Una lavoratrice, durante la maternità o nei primi anni di vita del figlio, gode di una serie articolata di tutele. Dalla maternità obbligatoria ai congedi parentali — retribuiti in misura variabile (100%, 80% o 30%) — fino alla conservazione del posto di lavoro, il sistema offre diverse garanzie.
Tra queste, spesso meno conosciuta, c’è anche la possibilità di accedere alla Naspi in caso di dimissioni volontarie, purché ricorrano determinate condizioni. In linea generale, infatti, la Naspi non spetta a chi si dimette, salvo che le dimissioni siano per giusta causa. Ed è proprio qui che si inserisce la tutela per le neomamme.
Maternità, dimissioni e poi Naspi: attenzione all’Ispettorato del Lavoro
La lavoratrice madre può decidere di lasciare il lavoro per esigenze legate alla cura del figlio.

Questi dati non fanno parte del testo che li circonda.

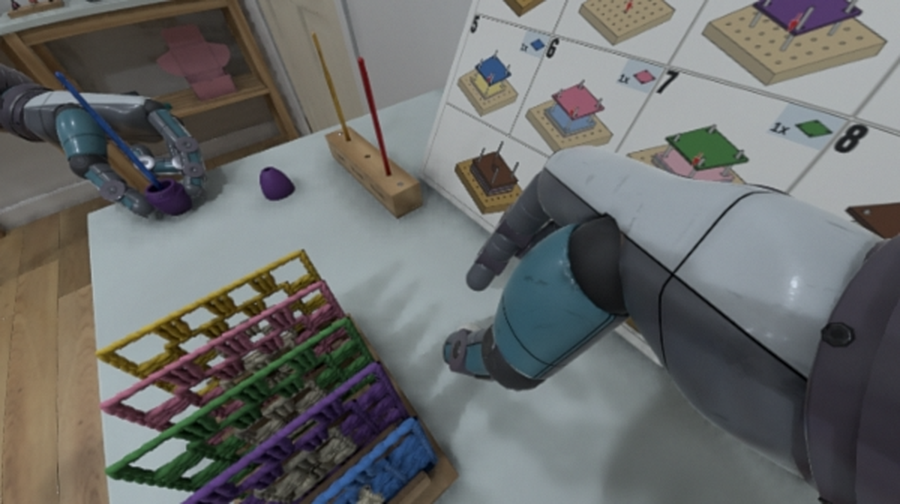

Si tratta di una scelta spesso dettata da necessità concrete: assenza di supporti familiari, difficoltà organizzative o esigenze di accudimento del neonato.
La normativa tutela questa decisione, equiparando — in determinati casi — le dimissioni della neomamma a quelle per giusta causa. Ciò consente, quindi, l’accesso alla Naspi, nonostante si tratti formalmente di dimissioni volontarie.
Tuttavia, questa possibilità è subordinata al rispetto di una procedura ben precisa.
Ecco la procedura da seguire per maturare il diritto alle relative indennità
Uno degli aspetti più importanti, e spesso sottovalutati, è la necessità della convalida delle dimissioni da parte dell’Ispettorato del lavoro.
In concreto:
- le dimissioni presentate durante la maternità o entro il primo anno di vita del figlio devono essere convalidate;
- senza questa convalida, il rapporto di lavoro non si considera cessato;
- di conseguenza, la Naspi non può essere riconosciuta.
La procedura prevede che, dopo aver presentato le dimissioni, la lavoratrice venga convocata dall’Ispettorato territoriale del lavoro per confermare la propria volontà.
Solo a seguito di questo passaggio viene apposto il cosiddetto “visto”, che rende le dimissioni pienamente efficaci.
Maternità, dimissioni e poi Naspi: cos’è il periodo protetto o di tutela
Il quadro normativo si inserisce nel cosiddetto “periodo protetto”, che va dall’inizio della gravidanza fino al compimento di un anno di vita del bambino.
Durante questo arco temporale:
- la lavoratrice può dimettersi liberamente;
- ma ogni cessazione del rapporto di lavoro deve passare obbligatoriamente dall’Ispettorato;
- solo dopo la convalida, le dimissioni producono effetti validi anche ai fini previdenziali.
In definitiva, la tutela esiste ed è concreta: una neomamma può dimettersi e accedere alla Naspi, ma solo rispettando una procedura rigorosa. Il passaggio dall’Ispettorato non è una formalità, bensì un requisito essenziale per trasformare una scelta personale in un diritto pienamente riconosciuto.